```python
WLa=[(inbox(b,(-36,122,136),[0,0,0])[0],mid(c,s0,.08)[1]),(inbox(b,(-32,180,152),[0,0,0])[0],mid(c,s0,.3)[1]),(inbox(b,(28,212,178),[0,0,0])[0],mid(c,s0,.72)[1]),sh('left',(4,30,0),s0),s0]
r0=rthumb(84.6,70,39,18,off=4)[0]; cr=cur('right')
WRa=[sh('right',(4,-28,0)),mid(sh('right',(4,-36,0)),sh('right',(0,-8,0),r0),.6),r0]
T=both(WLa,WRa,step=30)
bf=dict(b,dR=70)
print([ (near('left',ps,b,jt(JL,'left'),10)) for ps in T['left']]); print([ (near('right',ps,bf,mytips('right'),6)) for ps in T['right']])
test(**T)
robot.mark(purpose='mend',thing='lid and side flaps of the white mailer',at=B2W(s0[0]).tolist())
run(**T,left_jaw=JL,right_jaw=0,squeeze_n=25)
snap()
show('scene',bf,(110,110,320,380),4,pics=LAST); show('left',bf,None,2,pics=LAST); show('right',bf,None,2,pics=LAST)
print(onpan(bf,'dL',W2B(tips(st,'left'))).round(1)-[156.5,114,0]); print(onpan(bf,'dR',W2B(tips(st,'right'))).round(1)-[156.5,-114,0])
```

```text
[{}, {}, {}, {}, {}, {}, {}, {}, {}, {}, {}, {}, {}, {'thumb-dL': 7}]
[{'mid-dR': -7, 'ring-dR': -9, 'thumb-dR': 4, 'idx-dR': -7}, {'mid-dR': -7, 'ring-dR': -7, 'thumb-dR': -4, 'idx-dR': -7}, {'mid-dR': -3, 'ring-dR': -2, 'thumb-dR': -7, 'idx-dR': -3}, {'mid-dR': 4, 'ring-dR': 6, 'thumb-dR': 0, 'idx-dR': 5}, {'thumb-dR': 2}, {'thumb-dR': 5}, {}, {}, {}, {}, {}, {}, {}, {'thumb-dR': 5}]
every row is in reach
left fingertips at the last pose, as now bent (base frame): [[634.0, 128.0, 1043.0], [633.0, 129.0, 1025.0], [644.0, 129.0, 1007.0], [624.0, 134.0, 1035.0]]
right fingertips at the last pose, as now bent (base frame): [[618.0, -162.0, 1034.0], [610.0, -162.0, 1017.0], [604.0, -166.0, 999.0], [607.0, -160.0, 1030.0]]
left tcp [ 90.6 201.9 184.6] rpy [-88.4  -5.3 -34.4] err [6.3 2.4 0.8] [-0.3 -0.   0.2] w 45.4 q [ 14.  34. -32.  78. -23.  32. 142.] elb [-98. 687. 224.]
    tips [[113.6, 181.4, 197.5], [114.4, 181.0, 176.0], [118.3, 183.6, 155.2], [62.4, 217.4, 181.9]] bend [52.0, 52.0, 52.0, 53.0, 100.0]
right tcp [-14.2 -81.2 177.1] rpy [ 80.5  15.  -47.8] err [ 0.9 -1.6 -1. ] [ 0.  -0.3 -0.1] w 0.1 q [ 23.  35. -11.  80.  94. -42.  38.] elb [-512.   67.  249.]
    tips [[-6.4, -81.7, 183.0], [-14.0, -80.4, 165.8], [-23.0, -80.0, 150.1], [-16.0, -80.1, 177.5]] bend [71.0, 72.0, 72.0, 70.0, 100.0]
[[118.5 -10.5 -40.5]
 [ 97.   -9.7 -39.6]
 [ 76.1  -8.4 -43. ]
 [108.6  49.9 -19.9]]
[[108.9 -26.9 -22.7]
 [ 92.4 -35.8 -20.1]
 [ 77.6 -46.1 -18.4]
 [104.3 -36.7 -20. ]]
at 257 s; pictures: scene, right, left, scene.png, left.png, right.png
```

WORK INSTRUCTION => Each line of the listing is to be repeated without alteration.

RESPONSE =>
```python
WLa=[(inbox(b,(-36,122,136),[0,0,0])[0],mid(c,s0,.08)[1]),(inbox(b,(-32,180,152),[0,0,0])[0],mid(c,s0,.3)[1]),(inbox(b,(28,212,178),[0,0,0])[0],mid(c,s0,.72)[1]),sh('left',(4,30,0),s0),s0]
r0=rthumb(84.6,70,39,18,off=4)[0]; cr=cur('right')
WRa=[sh('right',(4,-28,0)),mid(sh('right',(4,-36,0)),sh('right',(0,-8,0),r0),.6),r0]
T=both(WLa,WRa,step=30)
bf=dict(b,dR=70)
print([ (near('left',ps,b,jt(JL,'left'),10)) for ps in T['left']]); print([ (near('right',ps,bf,mytips('right'),6)) for ps in T['right']])
test(**T)
robot.mark(purpose='mend',thing='lid and side flaps of the white mailer',at=B2W(s0[0]).tolist())
run(**T,left_jaw=JL,right_jaw=0,squeeze_n=25)
snap()
show('scene',bf,(110,110,320,380),4,pics=LAST); show('left',bf,None,2,pics=LAST); show('right',bf,None,2,pics=LAST)
print(onpan(bf,'dL',W2B(tips(st,'left'))).round(1)-[156.5,114,0]); print(onpan(bf,'dR',W2B(tips(st,'right'))).round(1)-[156.5,-114,0])
```

```text
[{}, {}, {}, {}, {}, {}, {}, {}, {}, {}, {}, {}, {}, {'thumb-dL': 7}]
[{'mid-dR': -7, 'ring-dR': -9, 'thumb-dR': 4, 'idx-dR': -7}, {'mid-dR': -7, 'ring-dR': -7, 'thumb-dR': -4, 'idx-dR': -7}, {'mid-dR': -3, 'ring-dR': -2, 'thumb-dR': -7, 'idx-dR': -3}, {'mid-dR': 4, 'ring-dR': 6, 'thumb-dR': 0, 'idx-dR': 5}, {'thumb-dR': 2}, {'thumb-dR': 5}, {}, {}, {}, {}, {}, {}, {}, {'thumb-dR': 5}]
every row is in reach
left fingertips at the last pose, as now bent (base frame): [[634.0, 128.0, 1043.0], [633.0, 129.0, 1025.0], [644.0, 129.0, 1007.0], [624.0, 134.0, 1035.0]]
right fingertips at the last pose, as now bent (base frame): [[618.0, -162.0, 1034.0], [610.0, -162.0, 1017.0], [604.0, -166.0, 999.0], [607.0, -160.0, 1030.0]]
left tcp [ 90.6 201.9 184.6] rpy [-88.4  -5.3 -34.4] err [6.3 2.4 0.8] [-0.3 -0.   0.2] w 45.4 q [ 14.  34. -32.  78. -23.  32. 142.] elb [-98. 687. 224.]
    tips [[113.6, 181.4, 197.5], [114.4, 181.0, 176.0], [118.3, 183.6, 155.2], [62.4, 217.4, 181.9]] bend [52.0, 52.0, 52.0, 53.0, 100.0]
right tcp [-14.2 -81.2 177.1] rpy [ 80.5  15.  -47.8] err [ 0.9 -1.6 -1. ] [ 0.  -0.3 -0.1] w 0.1 q [ 23.  35. -11.  80.  94. -42.  38.] elb [-512.   67.  249.]
    tips [[-6.4, -81.7, 183.0], [-14.0, -80.4, 165.8], [-23.0, -80.0, 150.1], [-16.0, -80.1, 177.5]] bend [71.0, 72.0, 72.0, 70.0, 100.0]
[[118.5 -10.5 -40.5]
 [ 97.   -9.7 -39.6]
 [ 76.1  -8.4 -43. ]
 [108.6  49.9 -19.9]]
[[108.9 -26.9 -22.7]
 [ 92.4 -35.8 -20.1]
 [ 77.6 -46.1 -18.4]
 [104.3 -36.7 -20. ]]
at 257 s; pictures: scene, right, left, scene.png, left.png, right.png
```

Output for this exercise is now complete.